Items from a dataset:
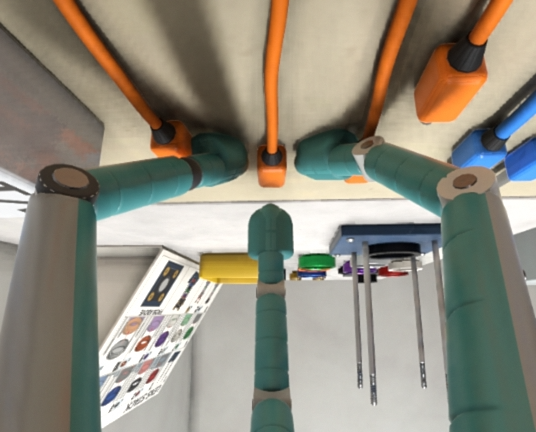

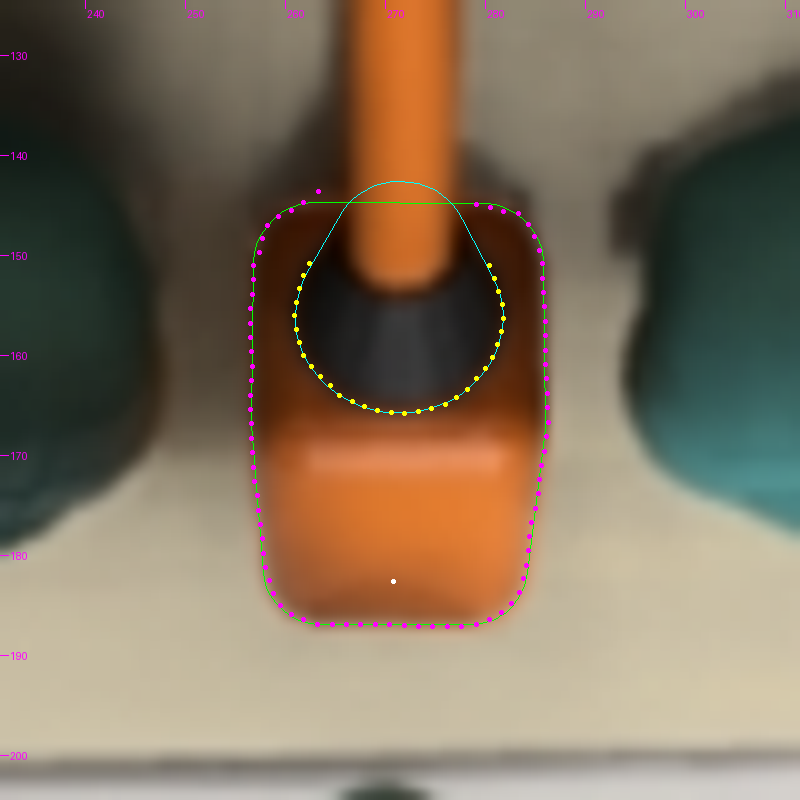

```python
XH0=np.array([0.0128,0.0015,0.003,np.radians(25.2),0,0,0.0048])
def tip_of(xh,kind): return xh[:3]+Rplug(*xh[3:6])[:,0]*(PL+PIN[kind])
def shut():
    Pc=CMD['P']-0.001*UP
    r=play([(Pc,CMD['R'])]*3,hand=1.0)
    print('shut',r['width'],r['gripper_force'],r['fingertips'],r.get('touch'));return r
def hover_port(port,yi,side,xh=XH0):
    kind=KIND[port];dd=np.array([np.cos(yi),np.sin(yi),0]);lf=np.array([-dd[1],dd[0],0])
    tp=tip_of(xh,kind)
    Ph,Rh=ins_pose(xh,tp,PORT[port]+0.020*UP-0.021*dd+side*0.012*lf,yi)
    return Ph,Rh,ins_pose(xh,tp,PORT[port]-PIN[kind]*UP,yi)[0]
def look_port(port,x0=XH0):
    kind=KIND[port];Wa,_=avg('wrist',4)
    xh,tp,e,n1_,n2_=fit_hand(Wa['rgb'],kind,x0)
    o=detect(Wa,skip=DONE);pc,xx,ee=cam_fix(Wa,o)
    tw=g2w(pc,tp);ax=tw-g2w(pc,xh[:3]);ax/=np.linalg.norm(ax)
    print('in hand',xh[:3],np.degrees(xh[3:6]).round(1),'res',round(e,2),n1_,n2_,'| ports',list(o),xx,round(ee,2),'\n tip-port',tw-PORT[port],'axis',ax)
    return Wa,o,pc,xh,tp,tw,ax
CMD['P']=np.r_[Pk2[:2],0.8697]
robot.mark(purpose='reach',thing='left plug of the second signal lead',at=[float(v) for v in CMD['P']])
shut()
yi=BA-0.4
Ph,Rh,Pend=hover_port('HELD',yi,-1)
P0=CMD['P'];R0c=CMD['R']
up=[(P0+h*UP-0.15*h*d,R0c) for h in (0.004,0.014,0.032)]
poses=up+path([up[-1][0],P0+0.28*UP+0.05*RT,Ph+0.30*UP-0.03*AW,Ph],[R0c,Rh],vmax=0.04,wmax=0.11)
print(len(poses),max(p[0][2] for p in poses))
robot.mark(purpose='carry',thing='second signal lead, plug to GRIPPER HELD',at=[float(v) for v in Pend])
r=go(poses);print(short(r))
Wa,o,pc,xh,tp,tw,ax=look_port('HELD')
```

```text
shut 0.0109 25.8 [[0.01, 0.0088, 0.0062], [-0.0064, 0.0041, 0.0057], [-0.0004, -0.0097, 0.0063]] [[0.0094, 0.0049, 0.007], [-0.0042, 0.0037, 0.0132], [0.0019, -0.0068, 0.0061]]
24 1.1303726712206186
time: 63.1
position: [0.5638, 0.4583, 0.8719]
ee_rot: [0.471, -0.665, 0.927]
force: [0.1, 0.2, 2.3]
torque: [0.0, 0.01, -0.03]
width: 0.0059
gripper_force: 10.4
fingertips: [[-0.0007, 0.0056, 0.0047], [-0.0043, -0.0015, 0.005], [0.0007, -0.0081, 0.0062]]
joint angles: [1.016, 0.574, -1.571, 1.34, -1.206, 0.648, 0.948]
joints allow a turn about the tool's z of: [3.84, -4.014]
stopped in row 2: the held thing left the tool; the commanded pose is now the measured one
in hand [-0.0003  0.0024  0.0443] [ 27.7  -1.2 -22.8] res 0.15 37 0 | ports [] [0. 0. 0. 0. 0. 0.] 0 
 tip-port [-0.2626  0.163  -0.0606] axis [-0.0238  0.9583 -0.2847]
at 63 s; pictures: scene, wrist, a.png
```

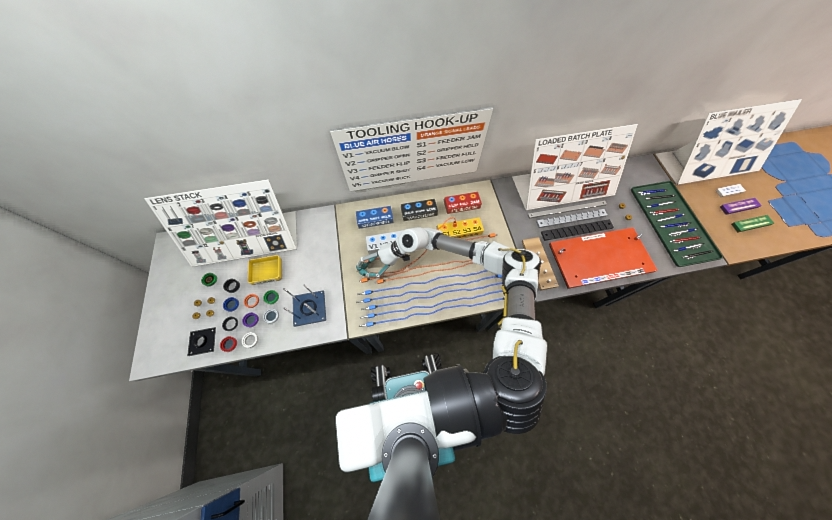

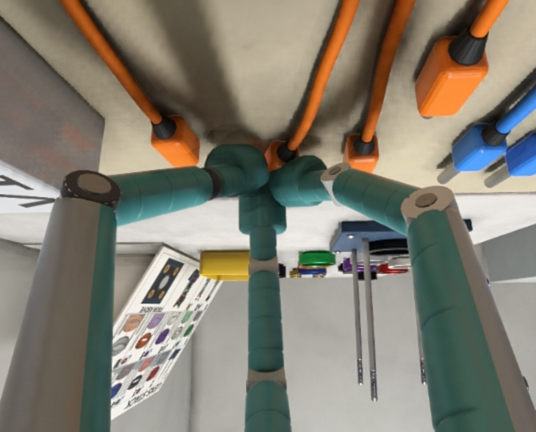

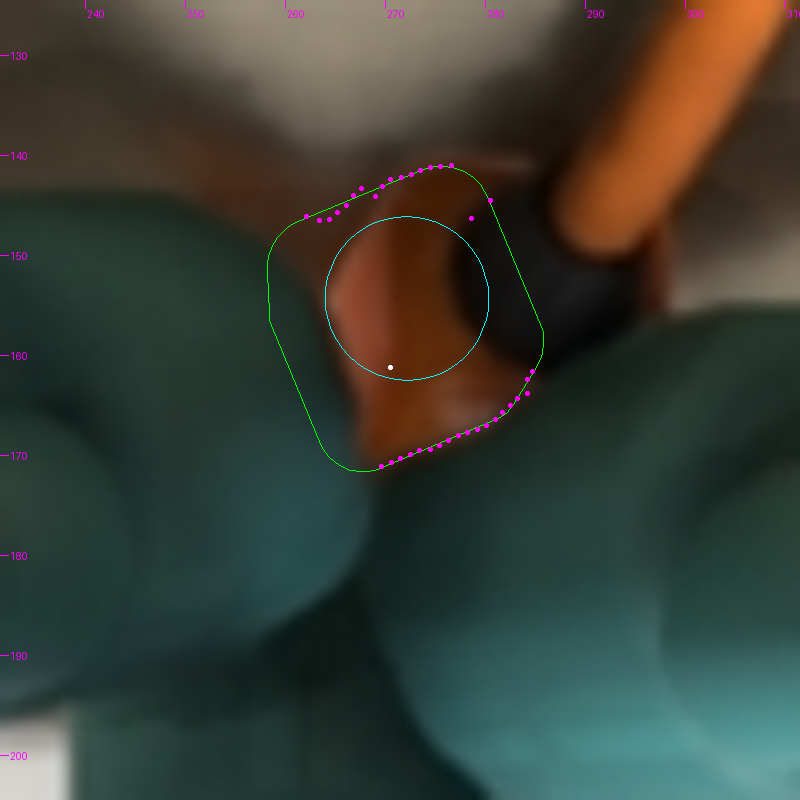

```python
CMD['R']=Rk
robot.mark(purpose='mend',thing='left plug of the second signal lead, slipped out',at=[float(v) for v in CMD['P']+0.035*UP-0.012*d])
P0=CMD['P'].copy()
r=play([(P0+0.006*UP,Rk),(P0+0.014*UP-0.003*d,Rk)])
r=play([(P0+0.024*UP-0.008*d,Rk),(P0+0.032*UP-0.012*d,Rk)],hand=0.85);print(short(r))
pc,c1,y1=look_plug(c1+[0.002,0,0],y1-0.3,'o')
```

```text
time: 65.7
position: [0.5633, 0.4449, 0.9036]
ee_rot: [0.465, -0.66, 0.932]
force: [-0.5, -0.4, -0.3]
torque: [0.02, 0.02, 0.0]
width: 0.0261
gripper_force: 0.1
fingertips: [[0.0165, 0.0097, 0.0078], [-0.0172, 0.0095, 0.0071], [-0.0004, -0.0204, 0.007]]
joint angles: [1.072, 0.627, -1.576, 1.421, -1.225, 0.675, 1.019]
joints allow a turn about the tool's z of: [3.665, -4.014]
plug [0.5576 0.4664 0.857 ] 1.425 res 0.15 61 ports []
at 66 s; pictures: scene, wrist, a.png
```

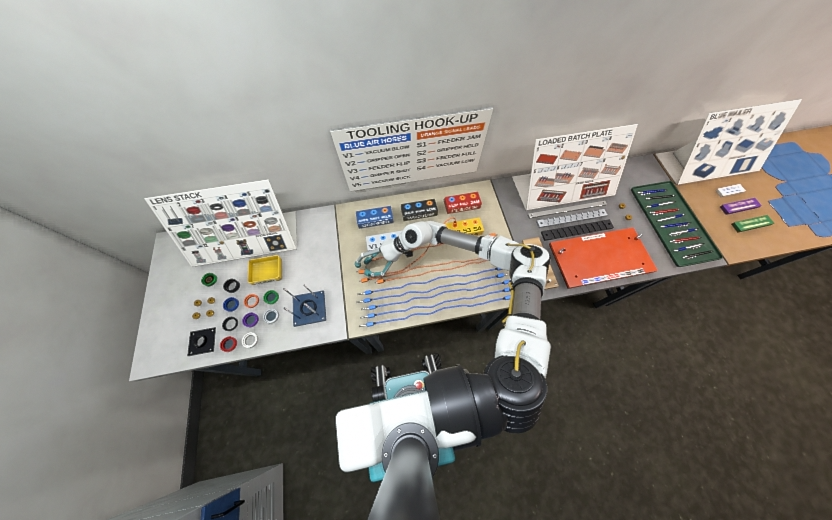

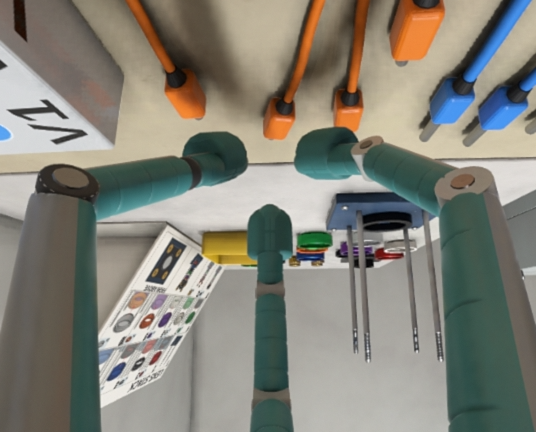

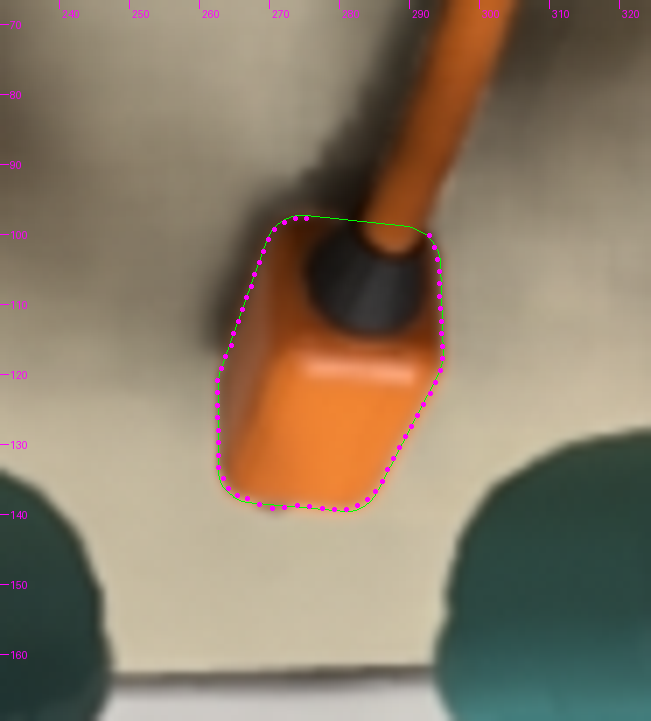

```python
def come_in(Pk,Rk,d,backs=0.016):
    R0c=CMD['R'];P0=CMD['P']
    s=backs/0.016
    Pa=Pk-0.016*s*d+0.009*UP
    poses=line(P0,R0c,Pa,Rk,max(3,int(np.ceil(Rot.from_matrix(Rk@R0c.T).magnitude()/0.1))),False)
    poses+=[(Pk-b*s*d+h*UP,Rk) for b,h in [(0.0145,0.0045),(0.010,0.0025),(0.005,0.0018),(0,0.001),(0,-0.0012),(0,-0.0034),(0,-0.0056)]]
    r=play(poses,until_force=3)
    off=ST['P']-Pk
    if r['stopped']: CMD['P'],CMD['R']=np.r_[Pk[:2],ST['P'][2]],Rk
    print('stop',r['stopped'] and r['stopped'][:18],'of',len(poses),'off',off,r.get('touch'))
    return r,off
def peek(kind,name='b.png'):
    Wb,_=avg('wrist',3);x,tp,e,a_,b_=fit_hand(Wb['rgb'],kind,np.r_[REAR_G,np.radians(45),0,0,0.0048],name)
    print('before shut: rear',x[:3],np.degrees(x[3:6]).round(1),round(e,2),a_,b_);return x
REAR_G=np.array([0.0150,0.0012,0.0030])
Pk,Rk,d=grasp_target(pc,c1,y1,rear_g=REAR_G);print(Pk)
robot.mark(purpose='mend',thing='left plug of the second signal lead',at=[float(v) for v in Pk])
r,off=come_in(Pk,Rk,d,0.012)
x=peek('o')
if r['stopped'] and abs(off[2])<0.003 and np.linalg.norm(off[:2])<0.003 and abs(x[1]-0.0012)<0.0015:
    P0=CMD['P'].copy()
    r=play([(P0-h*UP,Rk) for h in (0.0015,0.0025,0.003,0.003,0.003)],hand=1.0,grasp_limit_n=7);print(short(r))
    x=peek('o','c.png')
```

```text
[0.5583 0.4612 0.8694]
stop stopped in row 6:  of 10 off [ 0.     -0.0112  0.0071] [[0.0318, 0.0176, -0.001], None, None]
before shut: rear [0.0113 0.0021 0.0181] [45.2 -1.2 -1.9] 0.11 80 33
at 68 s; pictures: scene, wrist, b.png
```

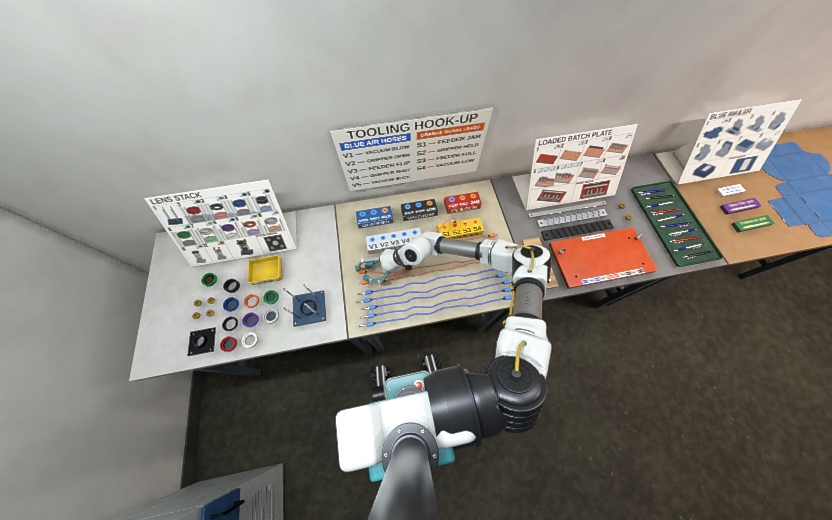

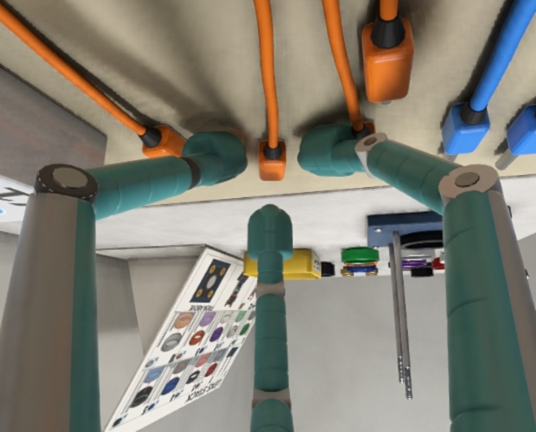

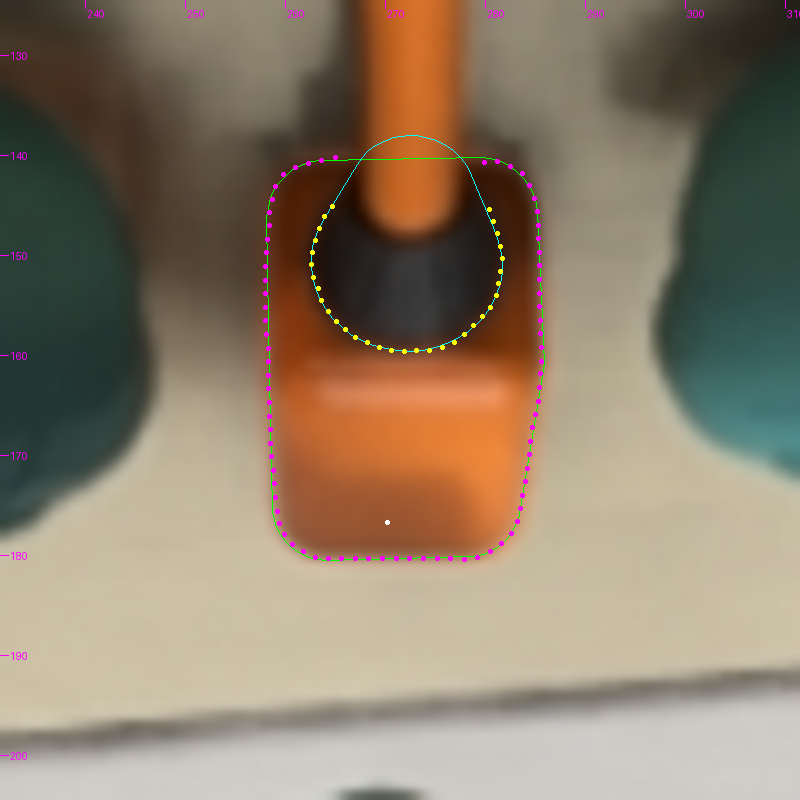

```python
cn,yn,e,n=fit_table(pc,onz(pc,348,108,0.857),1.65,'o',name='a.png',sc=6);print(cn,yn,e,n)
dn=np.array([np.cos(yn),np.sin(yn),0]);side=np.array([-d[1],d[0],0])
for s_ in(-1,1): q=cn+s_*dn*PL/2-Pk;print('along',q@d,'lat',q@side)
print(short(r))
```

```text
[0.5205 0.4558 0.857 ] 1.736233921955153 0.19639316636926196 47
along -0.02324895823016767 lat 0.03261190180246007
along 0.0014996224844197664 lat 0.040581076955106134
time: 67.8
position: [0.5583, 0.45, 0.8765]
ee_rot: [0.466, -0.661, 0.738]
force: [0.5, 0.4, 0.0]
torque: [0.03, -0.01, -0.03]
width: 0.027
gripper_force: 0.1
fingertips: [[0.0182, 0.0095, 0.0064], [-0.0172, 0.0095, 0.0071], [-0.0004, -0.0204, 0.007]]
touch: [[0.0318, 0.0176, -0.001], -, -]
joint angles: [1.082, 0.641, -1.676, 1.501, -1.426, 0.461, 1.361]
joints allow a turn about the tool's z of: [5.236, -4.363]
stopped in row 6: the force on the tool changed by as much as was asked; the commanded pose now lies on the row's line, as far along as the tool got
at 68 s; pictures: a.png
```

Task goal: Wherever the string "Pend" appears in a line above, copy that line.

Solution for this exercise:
Ph,Rh,Pend=hover_port('HELD',yi,-1)
robot.mark(purpose='carry',thing='second signal lead, plug to GRIPPER HELD',at=[float(v) for v in Pend])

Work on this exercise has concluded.